We first write some necessary functions we need in the later forward and backward propagation.

def sigmoid(Z):
    
    # Implements the sigmoid activation in numpy
    # Arguments:
    # Z -- numpy array of any shape
    # Returns:
    # A -- output of sigmoid(z), same shape as Z
    # cache -- returns Z as well, useful during backpropagation
    
    A = 1/(1+np.exp(-Z))
    cache = Z
    return A, cache

def relu(Z):
    
    # Implement the RELU function.
    # Arguments:
    # Z -- Output of the linear layer, of any shape
    # Returns:
    # A -- Post-activation parameter, of the same shape as Z
    # cache -- a python dictionary containing "A" ; stored for computing the backward pass efficiently

    A = np.maximum(0,Z)
    cache = Z 
    return A, cache


def relu_backward(dA, cache):
    
    # Implement the backward propagation for a single RELU unit.
    # Arguments:
    # dA -- post-activation gradient, of any shape
    # cache -- 'Z' where we store for computing backward propagation efficiently
    # Returns:
    # dZ -- Gradient of the cost with respect to Z
    
    Z = cache
    dZ = np.array(dA, copy=True) # just converting dz to a correct object.
    # When z <= 0, you should set dz to 0 as well. 
    dZ[Z <= 0] = 0
    return dZ

def sigmoid_backward(dA, cache):
    
    # Implement the backward propagation for a single SIGMOID unit.
    # Arguments:
    # dA -- post-activation gradient, of any shape
    # cache -- 'Z' where we store for computing backward propagation efficiently
    # Returns:
    # dZ -- Gradient of the cost with respect to Z
    
    Z = cache
    s = 1/(1+np.exp(-Z))
    dZ = dA * s * (1-s)
    return dZ

Note:

For every forward function, there is a corresponding backward function. This is why at every step of the forward module we will be storing some values in a cache. These cached values are useful for computing gradients.

Outline

Notation:

• Superscript $[l]$ denotes a quantity associated with the $l^{th}$ layer.
  • Example: $a^{[L]}$ is the $L^{th}$ layer activation. $W^{[L]}$ and $b^{[L]}$ are the $L^{th}$ layer parameters.
• Superscript $(i)$ denotes a quantity associated with the $i^{th}$ example.
  • Example: $x^{(i)}$ is the $i^{th}$ training example.
• Lowerscript $i$ denotes the $i^{th}$ entry of a vector.
  • Example: $a^{[l]}_i$ denotes the $i^{th}$ entry of the $l^{th}$ layer’s activations.

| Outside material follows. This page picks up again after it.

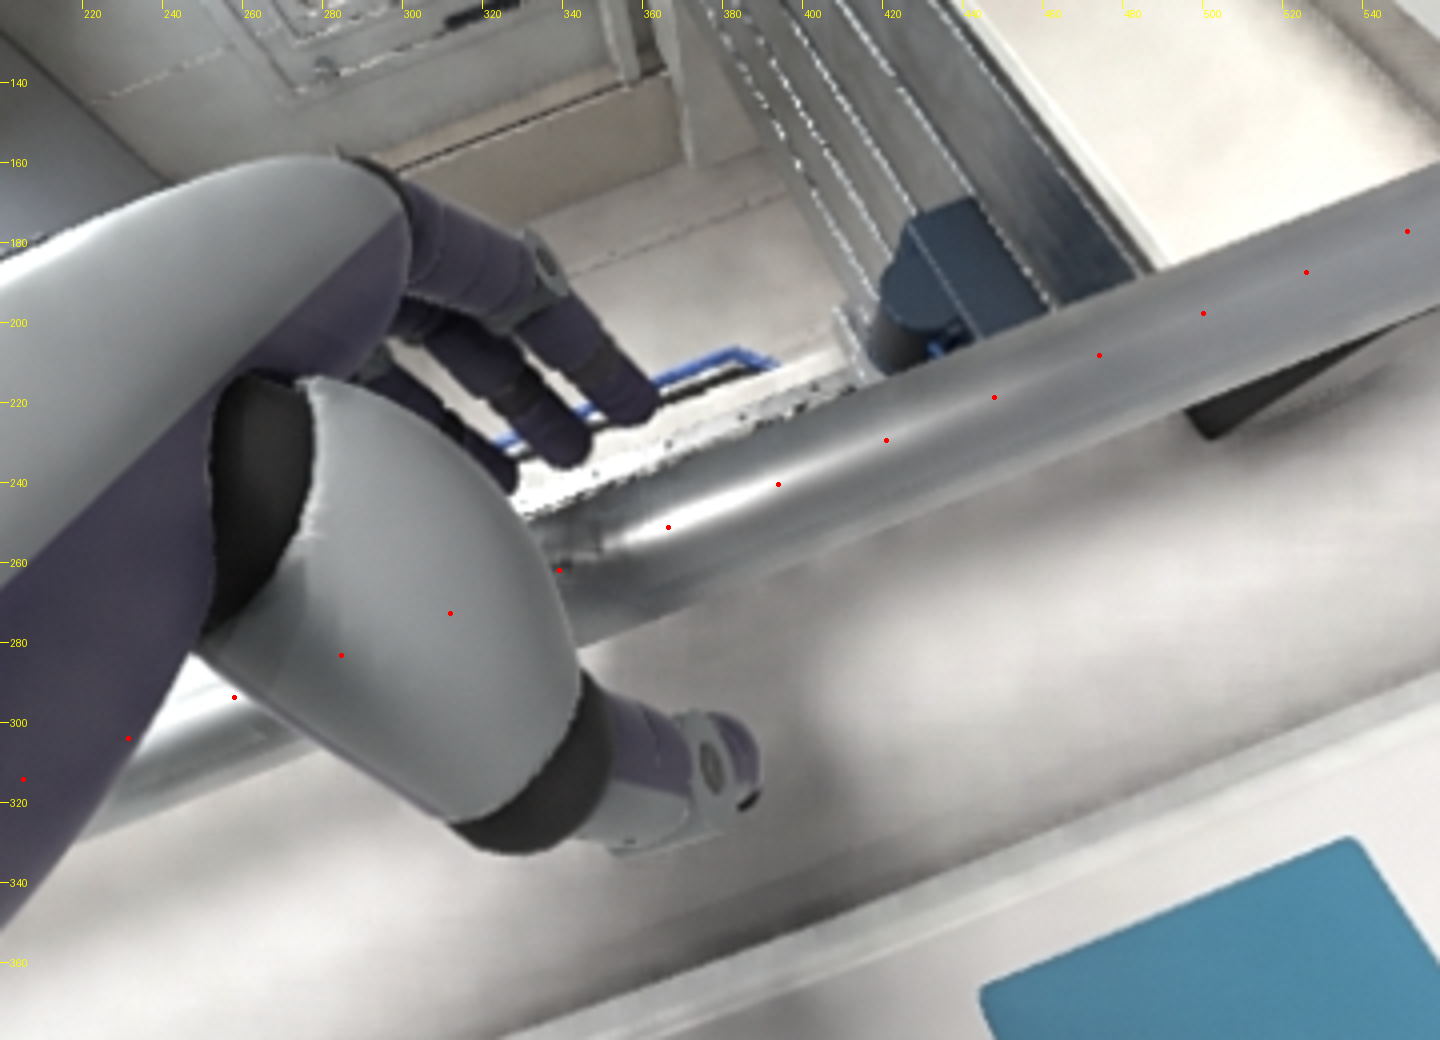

Here is the outline of this project:

• Initialize the parameters for a two-layer network and for an $L$-layer neural network
• Implement the forward propagation module (shown in purple in the figure below)
  • Complete the LINEAR part of a layer’s forward propagation step (resulting in $Z^{[l]}$)
  • Use ReLU/Sigmoid as the activation functions.
  • Combine the previous two steps into a new [LINEAR->ACTIVATION] forward function.
  • Stack the [LINEAR->RELU] forward function L-1 time (for layers 1 through L-1) and add a [LINEAR->SIGMOID] at the end (for the final layer $L$). This gives you a new L_model_forward function.
• Compute the loss
• Implement the backward propagation module (denoted in red in the figure below)
  • Complete the LINEAR part of a layer’s backward propagation step
  • USe relu_backward/sigmoid_backward to compute gradient of the activation functions
  • Combine the previous two steps into a new [LINEAR->ACTIVATION] backward function
  • Stack [LINEAR->RELU] backward L-1 times and add [LINEAR->SIGMOID] backward in a new L_model_backward function
• Update the parameters using gradient descent

Initialisation

Create and initialise the parameters of the 2-layer neural network with structure LINEAR -> RELU -> LINEAR -> SIGMOID.

def initialize_parameters(n_x, n_h, n_y):
    
    # Argument:
    # n_x -- size of the input layer
    # n_h -- size of the hidden layer
    # n_y -- size of the output layer
    
    # Returns:
    # parameters -- python dictionary containing your parameters:
    #                 W1 -- weight matrix of shape (n_h, n_x)
    #                 b1 -- bias vector of shape (n_h, 1)
    #                 W2 -- weight matrix of shape (n_y, n_h)
    #                 b2 -- bias vector of shape (n_y, 1)
    
    
    W1 = np.random.randn(n_h, n_x) * 0.01
    b1 = np.zeros((n_h, 1))
    W2 = np.random.randn(n_y, n_h) * 0.01
    b2 = np.zeros((n_y, 1))
    
    parameters = {"W1": W1,
                  "b1": b1,
                  "W2": W2,
                  "b2": b2}
    
    return parameters    

Let’s then initialise the parameters of an $L$-layer neural network with structure [LINEAR -> RELU] $\times$ (L-1) -> LINEAR -> SIGMOID.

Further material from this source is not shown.